C'est vrai qu'on serait tenté de dire "Moi j'aurais fait ça...". Mais une fois mis dans la situation, dans le contexte, les choses ne sont plus tout à fait pareils. Nos choix se retrouvent influencés par l'entourage, la situation, le stress, la panique... la peur. Dans ces cas là, la frontière entre le bien et le mal devient plus difficile à cerner.
Du coup, les commentaires sont plus graves et moins légers, mais au final, j'aime bien aussi quand ça réfléchit.
Merci de vos réactions...
Mais Stan on répond léger pour un sujet léger, là votre article dépasse largement le contexte habituel...Et merci pour le "ça" réfléchit...ça fait plaisir à entendre...

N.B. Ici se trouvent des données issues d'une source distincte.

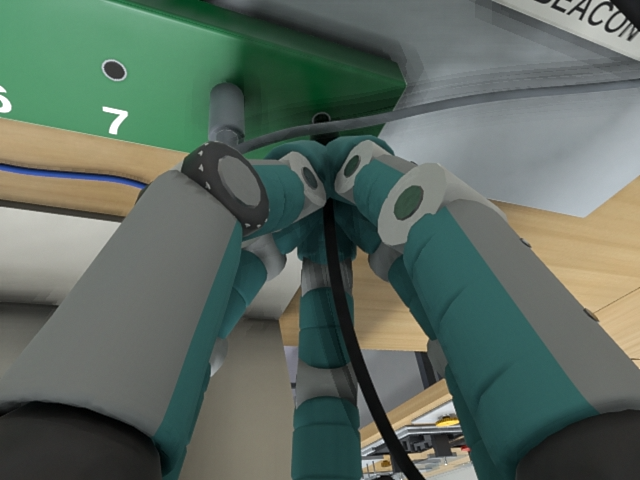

@ Pan: Non, évidemment que la réflexion est là à chaque fois. Disons que c'est par opposition à la légèreté usuelle que nous avons ici entre nous sur les sujets fesse, là on creuse sans doute plus. Rien de péjoratif...
D'ailleurs vous avez sûrement un avis...
Bien sûr que j'ai un avis, je déteste les phénomènes de foule ou suivre la masse mais je partage aussi ce que dit Greg, il faut se remettre dans le contexte de l'époque... Mais... je pense également que j'aurais été au bout de ma passion amoureuse avec l'homme que j'aurais aimé, peu alors m'aurait importé qu'il ait été allemand ou non et.. j'aurais certainement été fessée, tondue etc, etc...
"C'est un propriétaire qui va voir son locataire mauvais payeur et lui dit :
- Vous me devez 9 mois de loyer. Dehors !
Et le locataire de répondre :
- Moi, partir sans payer ? Jamais !"
Évidemment, c'est plus léger, mais j'ai bien peur d'être hors sujet !
En tout cas, un bon Post qui offre une bonne réflexion, c'est utile aussi parfois.
Merci E. pour tes sujets variés.
C'est sûr, c'est carrément hors sujet Greg, ou alors il y a une fine allusion que je n'ai pas saisie (rires)...
L'ami Greg (si si, l'ami) est parfois futile et moqueur... C'est un hors sujet "apaisant" visiblement volontaire pour éviter les tensions inhérentes au post, dont le sujet n'est pas drôle...
Mais ici point de limbes. On dit ce qu'on pense. On pense ce qu'on dit.
Ce n’est pas si hors sujet que ça ; il y a quand même l’idée de punition et l’éventualité qu’elle soit faite au travers d’un acte qui nous « relie », celui de la fessée (publique ou non).
Je connais bien sûr cette partie de l’histoire et je pense comme Panaché que la passion amoureuse peu ‘tout emporter sur son passage’. Jusqu’à la possibilité d’aimer l’autre ‘camp’.
Toutefois et pour revenir au sujet ‘fessée’ il me semble que je fais la distinction entre une fessée donnée pour des motifs aliénants et une fessée offerte par plaisir (malgré la ‘procuration’ de punition).
Difficile de savoir comment on réagirait...Difficile de réagir par rapport à des choses que l'on n'a pas vécu mais c'est un sujet brûlant qui m'a toujours interpellée...sourire
ien le bonjour chez vous...
Je regarde ce soir "histoires interdites" sur D8, et c'est une page noire de notre Histoire, que cette épuration sans discernement... à voir en replay pour ceux qui ont raté. c'est édifiant.